Trespassing(40)



A moment of silence precedes his repeated and more staccato: “I asked you not to go.”

“Well, as it turned out, I didn’t. I was on my way—I was—but someone was following us. A brown sedan.”

“Following you?”

“I thought they were, but . . .”

“Did you catch the license plate?”

“It was an Illinois plate, and it started with S-T-X.”

“Where are you, Mrs. Cavanaugh? Are you going to Plum Lake?”

“No. I’m a little farther south than that.” I’d stopped looking in the rearview mirror by the time we crossed the border into Georgia, stopped jumping every time someone else happened to pull up to the gas pump next to mine.

“You’re heading to the place in Key West.”

A chill races up my spine when he says it, as if it hasn’t been real until now. “I guess I am.” I hadn’t wanted anyone to know about the house in Key West. I didn’t want anyone to know where we were going. It was as if I thought we might disappear forever, if we made it safely to the Florida Keys.

But I should’ve known Guidry would find the property deeded to me. It’s his job to dig and find information.

“Why didn’t you tell me you owned a house in South Florida? You didn’t think it worth mentioning, considering the remains of the plane—”

“I didn’t know about the house,” I say. “And I need you to believe me. I guess there’s a lot I didn’t know about, so . . . yeah. I would’ve told you, but Micah never told me.”

I hear the drumming of his fingers against some surface, but he doesn’t reply.

“Listen,” I say. “If I had anything to do with my husband’s disappearance or death, would I have called you?”

“Maybe. Maybe not.”

“I’m calling because I’m scared. You can’t expect me to believe that everything is okay, when Micah was obviously keeping secrets. Bella said something about a man in the kitchen.”

“I remember.”

“Well, she said this agent had been in the kitchen, when we saw him at the bank.”

“What agent is that?”

“Lincoln. With the FBI.” A glance at the speedometer tells me I’m driving like a bat out of hell. I ease off the gas. “He was at the bank the day I left, and something in the way he was looking at me scared me. And there was a man on the fairway again, smoking. Micah’s gone, right? And I don’t know what he was dealing with, but I feel like all of you expect me to know the answers. I don’t understand any of this. You’re supposed to be helping me, but it feels like you’re hunting me. I left because I’m terrified.”
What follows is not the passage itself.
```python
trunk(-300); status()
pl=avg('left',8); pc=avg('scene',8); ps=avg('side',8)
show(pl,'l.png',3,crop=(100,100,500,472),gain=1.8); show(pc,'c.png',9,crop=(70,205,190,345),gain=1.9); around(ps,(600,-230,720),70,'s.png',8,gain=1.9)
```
“Confirm this for me: you’re heading to Key West.”

This time, I’m the one who doesn’t reply for a moment. “Yes.”

“Please stay there until I get to the bottom of things. I’ll have local eyes on you, so don’t think about skipping town on me again.”
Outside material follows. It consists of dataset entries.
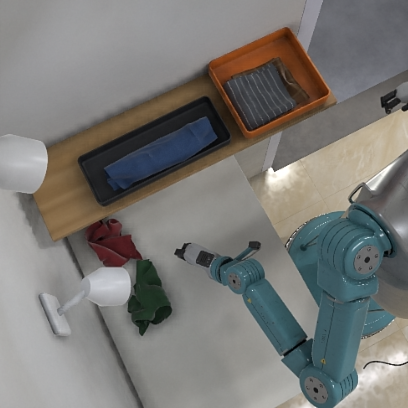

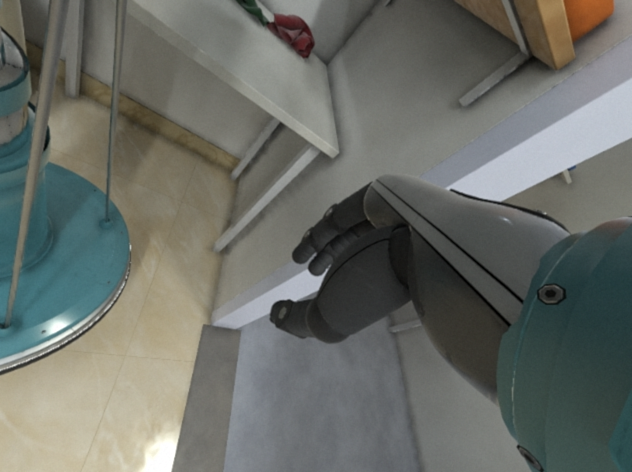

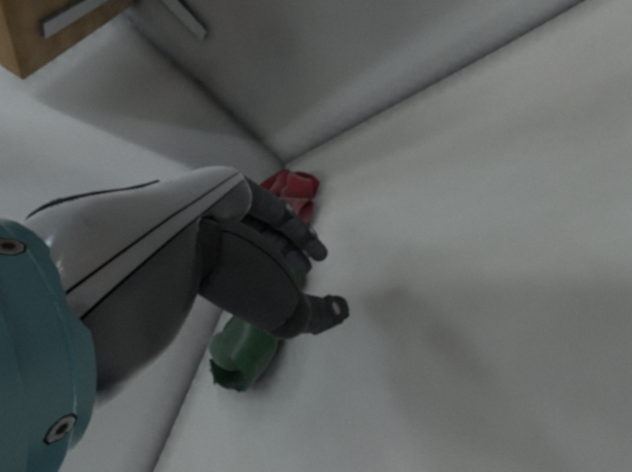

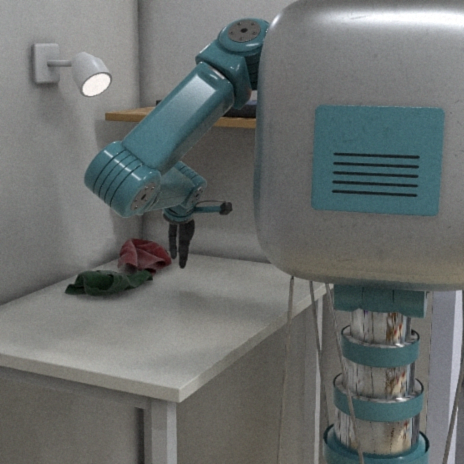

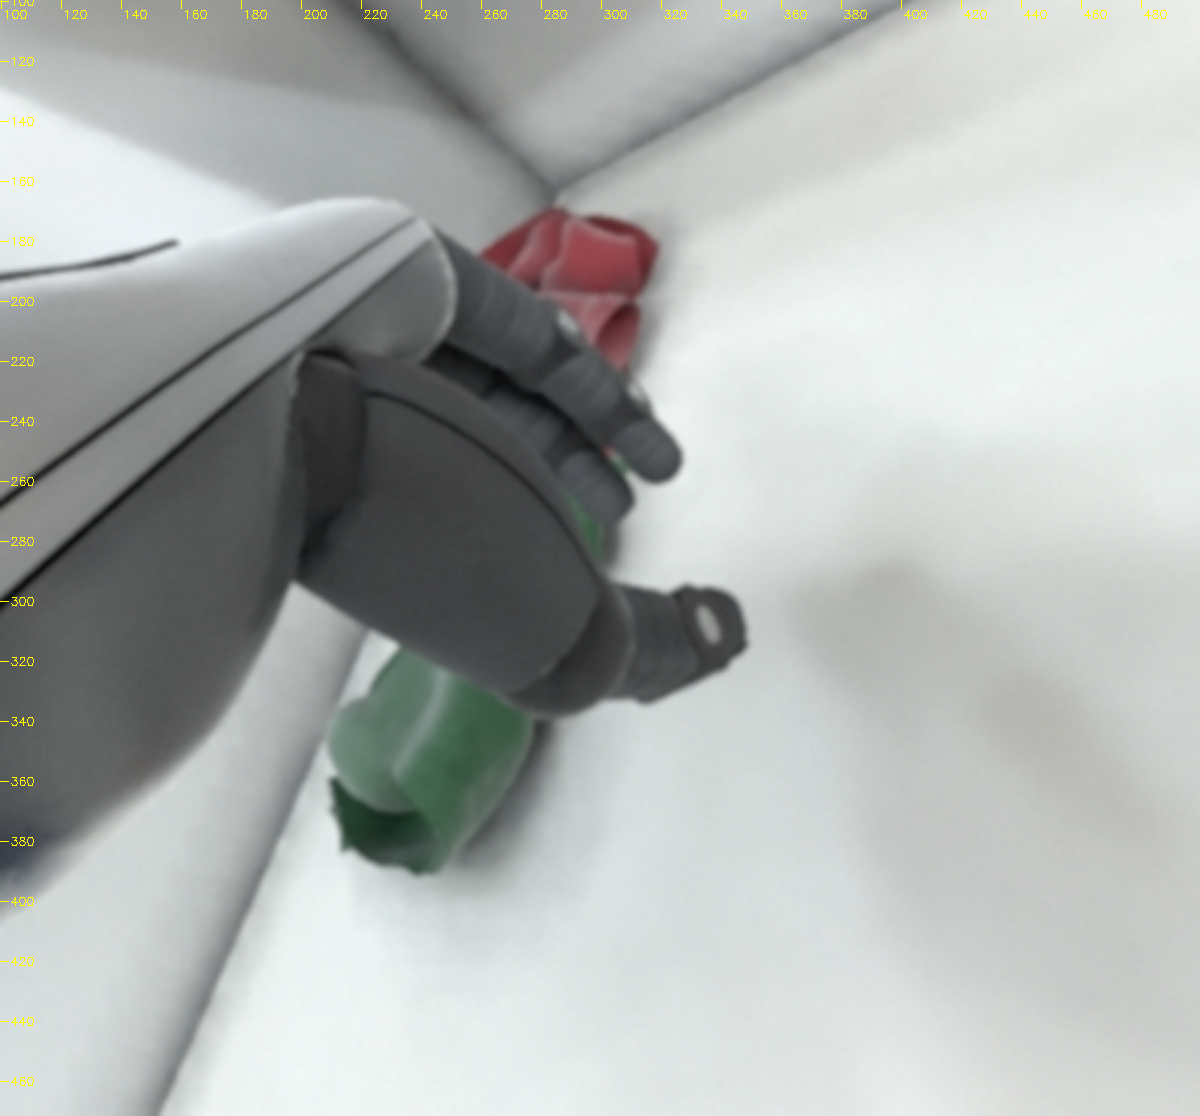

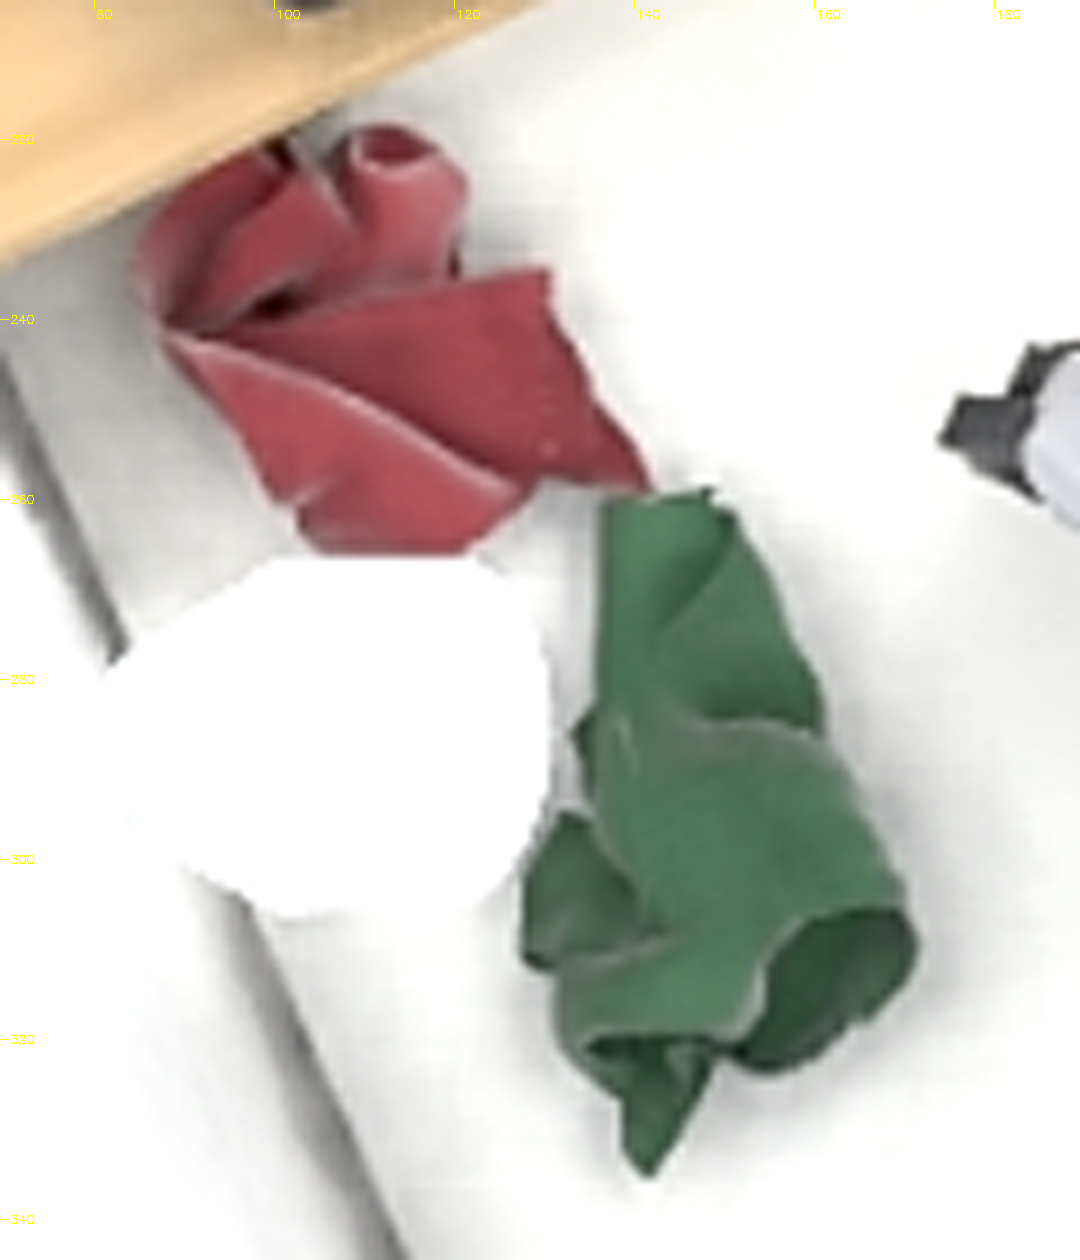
“I don’t”—I swallow over tears—“I don’t have anywhere else to go. We’re months behind on the mortgage at Shadowlands. Did you know that? Micah invented a job. Why would he quit a job with a commercial airline if he didn’t have another job?”

“I’ve spoken with other pilots in his class. He didn’t quit United for better opportunities. He quit to avoid a criminal investigation.”
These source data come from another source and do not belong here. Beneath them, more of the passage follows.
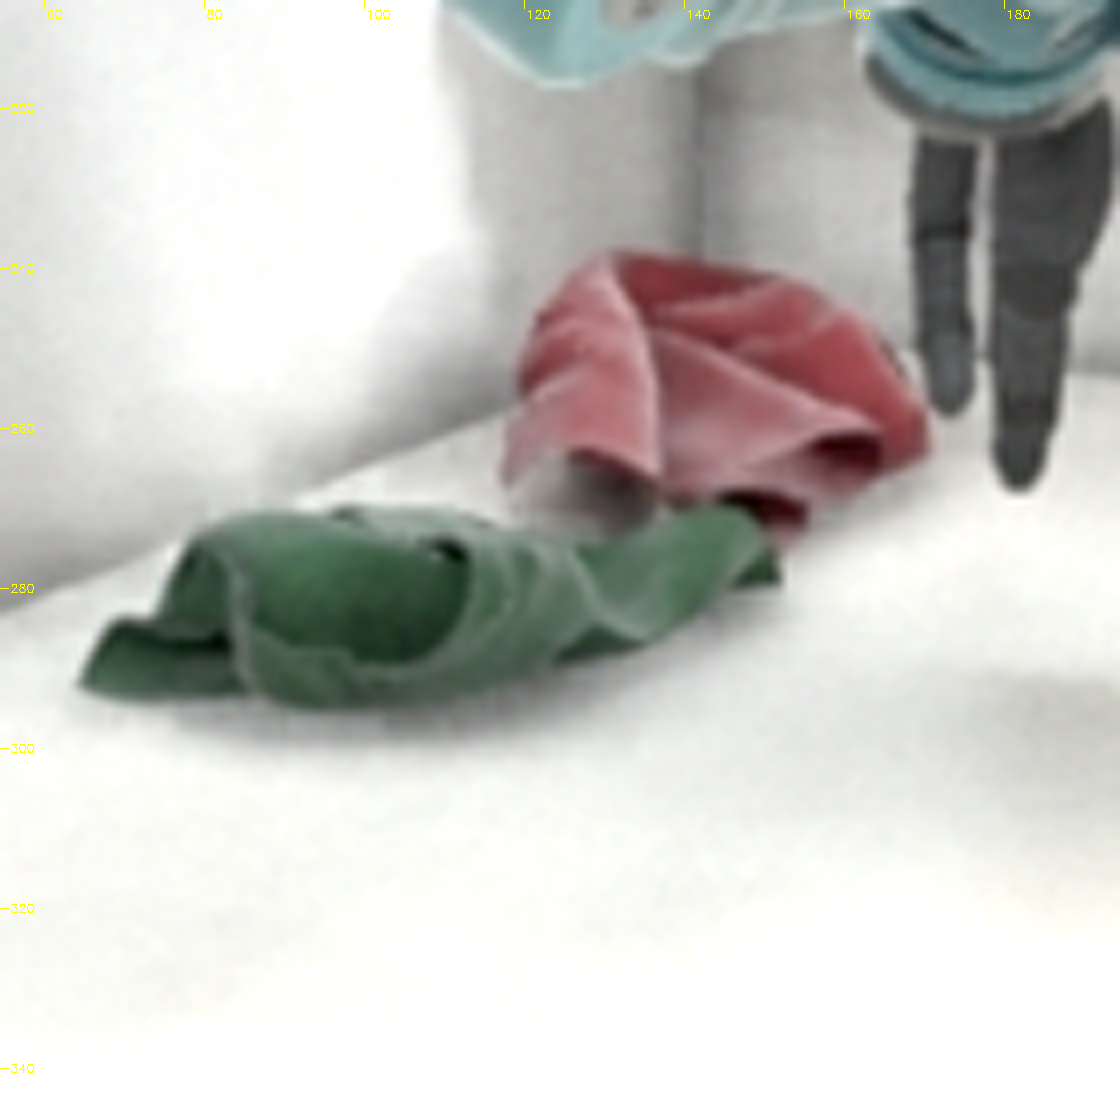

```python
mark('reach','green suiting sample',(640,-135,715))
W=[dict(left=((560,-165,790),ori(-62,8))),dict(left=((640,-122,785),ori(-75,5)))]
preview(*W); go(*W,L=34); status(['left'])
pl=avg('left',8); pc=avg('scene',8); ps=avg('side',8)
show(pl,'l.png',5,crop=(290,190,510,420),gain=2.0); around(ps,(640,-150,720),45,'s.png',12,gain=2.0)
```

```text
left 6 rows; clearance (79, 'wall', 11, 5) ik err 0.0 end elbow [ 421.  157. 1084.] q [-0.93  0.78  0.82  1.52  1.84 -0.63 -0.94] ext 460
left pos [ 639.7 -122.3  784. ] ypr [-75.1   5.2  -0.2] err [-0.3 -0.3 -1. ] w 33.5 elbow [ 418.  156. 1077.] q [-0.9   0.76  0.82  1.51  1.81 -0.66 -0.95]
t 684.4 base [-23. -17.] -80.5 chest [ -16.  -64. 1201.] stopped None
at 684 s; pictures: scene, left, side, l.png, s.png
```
“He . . . what? What kind of investigation?”

“Criminal. Meaning he did something he wasn’t supposed to do.”

I rub my temple, which is suddenly aching with the onset of a tension headache.

“And searches on his social security number . . . I’ve hit a brick wall with that, too. The search showed no legitimate employment since United.”

“No employment.” Yet he was paying medical bills out of pocket. Depositing cash into our account. Faking pay stubs. A gurgle of a sob escapes me. “I don’t understand what’s going on.”

“As a matter of fact, it’s your father-in-law’s social security number associated with your mortgage at the bank. Your husband couldn’t secure the loan for the house in the Shadowlands. Without traceable income . . . well, that’d be hard to do.”

“There has to be a mistake. Check again. Please.”

“I have.”

“But if that’s the social security number on the mortgage papers . . .” Is he saying Micah and I don’t actually own the house? That his father does? “It’s my fault,” I whisper. “I kept pushing for more children, more fertility treatment. I pushed and pushed, and I pushed him over the edge.” I pushed because I thought he wanted it, but still . . . I can’t imagine the pressure he must have felt to provide. Desperate men take desperate measures, but to have fabricated a job and insurance?

“It’s Micah’s social on your marriage license,” Guidry says. “So it’s safe to say you married who you thought you were marrying.”

I stifle a sob. God, what if I hadn’t? What if my marriage was as much of a ruse as the rest of this?

“How long did you know your husband before you were married?”

“Two years. It wasn’t like we rushed anything. I mean, the engagement was quick, but we waited until after graduation.”